Pep Guardiola

Das kannst du von Pep Guardiola lernen

Text: Martí Perarnau
Bilder: Getty Images
Illustrationen: ILOVEDUST

Teil zwei der großen Pep-Analyse: Landsmann Martí Perarnau zeigt, was man vom Star-Trainer lernen kann.
Martí Perarnau
Martí Perarnau

Der Spanier Martí Perarnau kennt den Katalanen besser als jeder andere Journalist. Ein Jahr lang begleitete er den Bayern-Coach beim Training und studierte dessen Methoden (Buchtipp: „Herr Guardiola“). Für uns analysiert Perarnau, was jeder von uns vom weltbesten Fußballcoach lernen kann: sportlich, menschlich, modisch.

5 SEI BEREIT ZU LIEBEN.

Als der FC Bayern bereits im März 2014 als deutscher Meister feststand, ging Franck Ribéry während der Meisterschaftsfeier zu Pep und sagte zu ihm: „Ich liebe dich! Du bist in meinem Herzen.

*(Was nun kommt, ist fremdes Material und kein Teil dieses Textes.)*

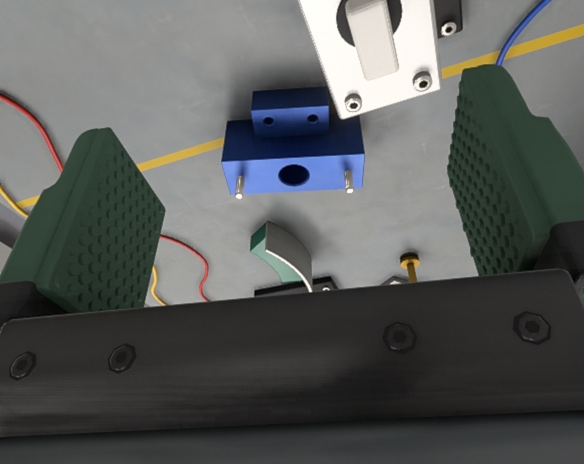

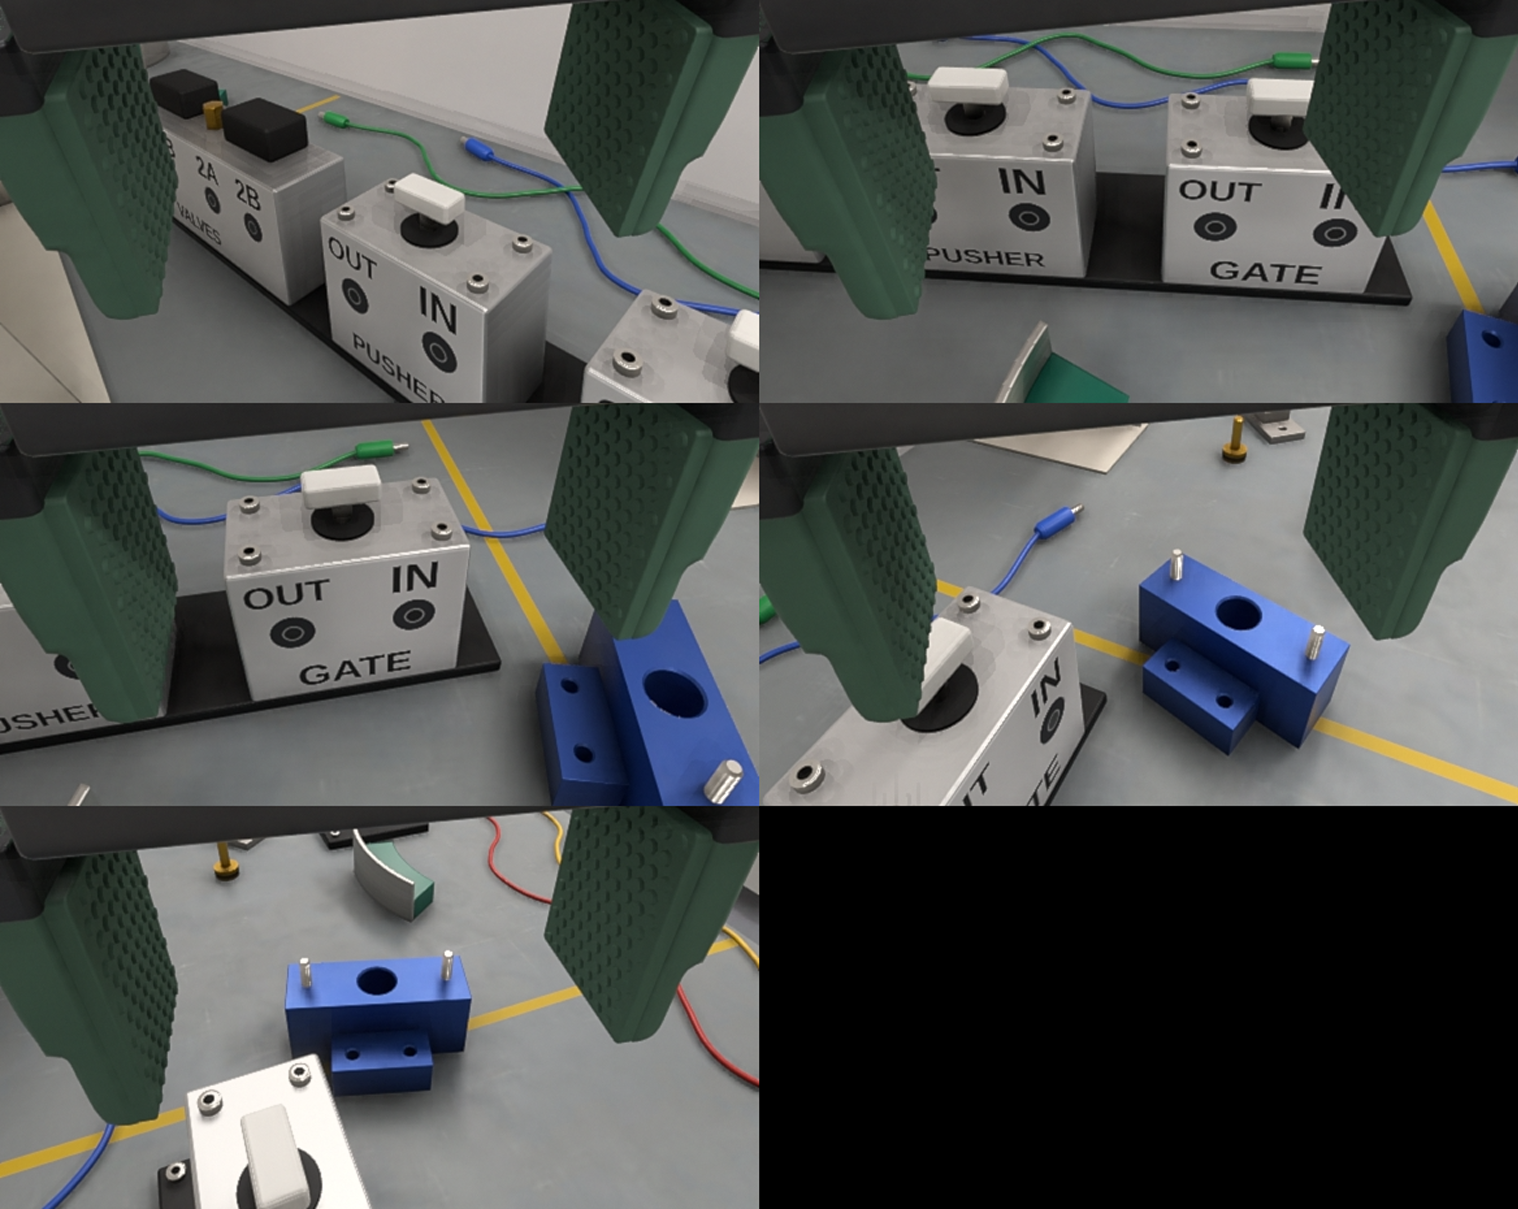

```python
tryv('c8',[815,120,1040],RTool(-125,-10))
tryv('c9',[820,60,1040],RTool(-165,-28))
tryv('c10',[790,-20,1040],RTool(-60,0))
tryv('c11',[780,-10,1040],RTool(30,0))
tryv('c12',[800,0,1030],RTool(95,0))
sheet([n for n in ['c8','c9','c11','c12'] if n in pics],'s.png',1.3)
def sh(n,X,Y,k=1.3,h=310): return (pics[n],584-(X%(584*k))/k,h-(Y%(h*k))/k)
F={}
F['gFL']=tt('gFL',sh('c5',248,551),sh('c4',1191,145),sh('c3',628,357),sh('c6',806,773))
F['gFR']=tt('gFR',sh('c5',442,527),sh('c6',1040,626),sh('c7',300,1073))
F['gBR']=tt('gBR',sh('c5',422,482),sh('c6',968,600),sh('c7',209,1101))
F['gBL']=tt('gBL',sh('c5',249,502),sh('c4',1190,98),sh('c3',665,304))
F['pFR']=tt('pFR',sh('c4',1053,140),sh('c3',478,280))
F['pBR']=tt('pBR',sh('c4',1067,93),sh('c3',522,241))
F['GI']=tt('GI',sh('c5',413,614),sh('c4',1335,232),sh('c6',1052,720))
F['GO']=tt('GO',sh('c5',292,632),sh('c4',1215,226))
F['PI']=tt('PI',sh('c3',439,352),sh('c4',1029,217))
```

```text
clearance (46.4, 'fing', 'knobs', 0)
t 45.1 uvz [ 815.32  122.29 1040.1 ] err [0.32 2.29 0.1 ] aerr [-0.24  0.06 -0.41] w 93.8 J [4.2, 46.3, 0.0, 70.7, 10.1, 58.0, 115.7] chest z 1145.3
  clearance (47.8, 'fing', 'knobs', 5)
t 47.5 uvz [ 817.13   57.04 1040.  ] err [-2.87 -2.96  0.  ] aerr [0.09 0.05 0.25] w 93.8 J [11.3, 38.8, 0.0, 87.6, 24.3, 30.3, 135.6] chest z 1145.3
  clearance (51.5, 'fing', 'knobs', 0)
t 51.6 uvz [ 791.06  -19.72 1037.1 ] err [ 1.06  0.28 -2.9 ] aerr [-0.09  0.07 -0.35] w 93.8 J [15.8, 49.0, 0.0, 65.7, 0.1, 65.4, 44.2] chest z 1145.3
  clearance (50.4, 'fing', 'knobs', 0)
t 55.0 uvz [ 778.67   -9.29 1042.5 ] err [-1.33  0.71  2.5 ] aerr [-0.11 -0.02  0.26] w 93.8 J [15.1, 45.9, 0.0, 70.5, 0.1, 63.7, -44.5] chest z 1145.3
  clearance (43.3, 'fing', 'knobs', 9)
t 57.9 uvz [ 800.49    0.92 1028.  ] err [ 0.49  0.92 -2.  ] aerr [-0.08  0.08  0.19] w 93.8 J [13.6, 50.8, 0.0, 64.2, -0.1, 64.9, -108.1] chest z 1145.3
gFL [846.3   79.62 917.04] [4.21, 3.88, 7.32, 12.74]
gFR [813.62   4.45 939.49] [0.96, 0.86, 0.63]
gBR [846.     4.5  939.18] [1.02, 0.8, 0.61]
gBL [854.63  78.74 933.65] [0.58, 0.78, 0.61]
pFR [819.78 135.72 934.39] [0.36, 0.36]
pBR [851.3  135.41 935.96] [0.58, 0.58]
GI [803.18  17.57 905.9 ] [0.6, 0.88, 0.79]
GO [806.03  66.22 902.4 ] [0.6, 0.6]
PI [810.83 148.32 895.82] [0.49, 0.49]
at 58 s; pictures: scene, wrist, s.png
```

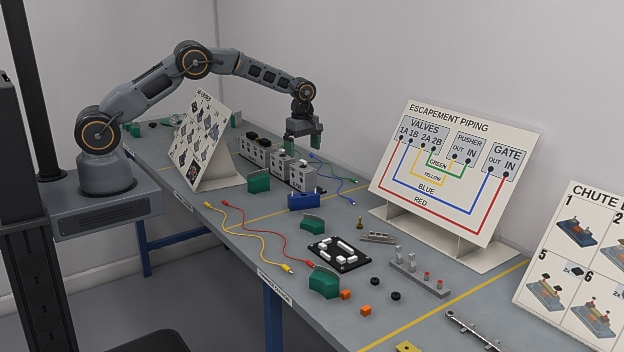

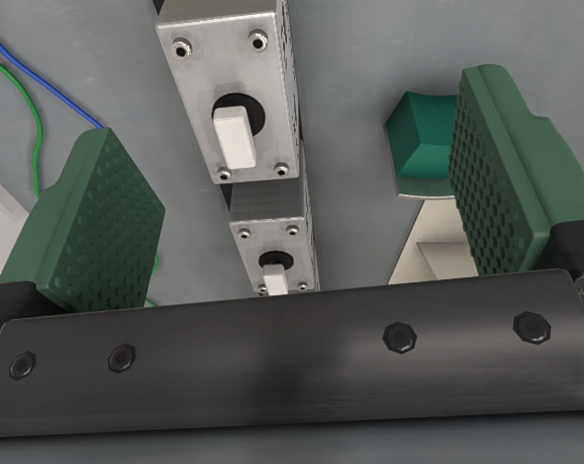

Im ersten Spiel der Saison 2014/15 hatte der FC Bayern mit vielen Problemen zu kämpfen. Wichtige Spieler waren verletzt, und die deutschen Nationalspieler – nach ihrem WM-Triumph gerade erst nach München zurückgekehrt – hatten kaum trainiert. Es war ein schwieriges Spiel, doch Guardiola forderte von den Spielern höchsten Einsatz. Bayern gewann, und nach der Begegnung umarmten sich Pep und Philipp Lahm in grenzenloser Freude. „Philipp, ich liebe dich! Danke für deinen großartigen Einsatz“, sagte Pep zu seinem Kapitän. 

Für Pep ist solche Emotionalität keine Frage einer Management-Kultur oder Führungsqualität. Es geht ihm ernsthaft um die Liebe zu seinen Spielern, mit denen er durch dick und dünn geht.

Pep verhielt sich wie ein Vater, der das Beste für sein Kind will: Er ließ ihn gehen, nahm ihm aber das Versprechen ab, wieder zurückzukommen.

Als ihm der junge Pierre-Emile Høj­bjerg unter vier Augen anvertraute, dass sein Vater Krebs hatte, weinten beide ­gemeinsam. Der Trainer tat alles, was er konnte, um dem jungen Spieler und dessen Vater – der wenige Monate darauf starb – beizustehen. Højbjerg sagte einmal zu mir: „Pep ist für mich wie ein zweiter Vater.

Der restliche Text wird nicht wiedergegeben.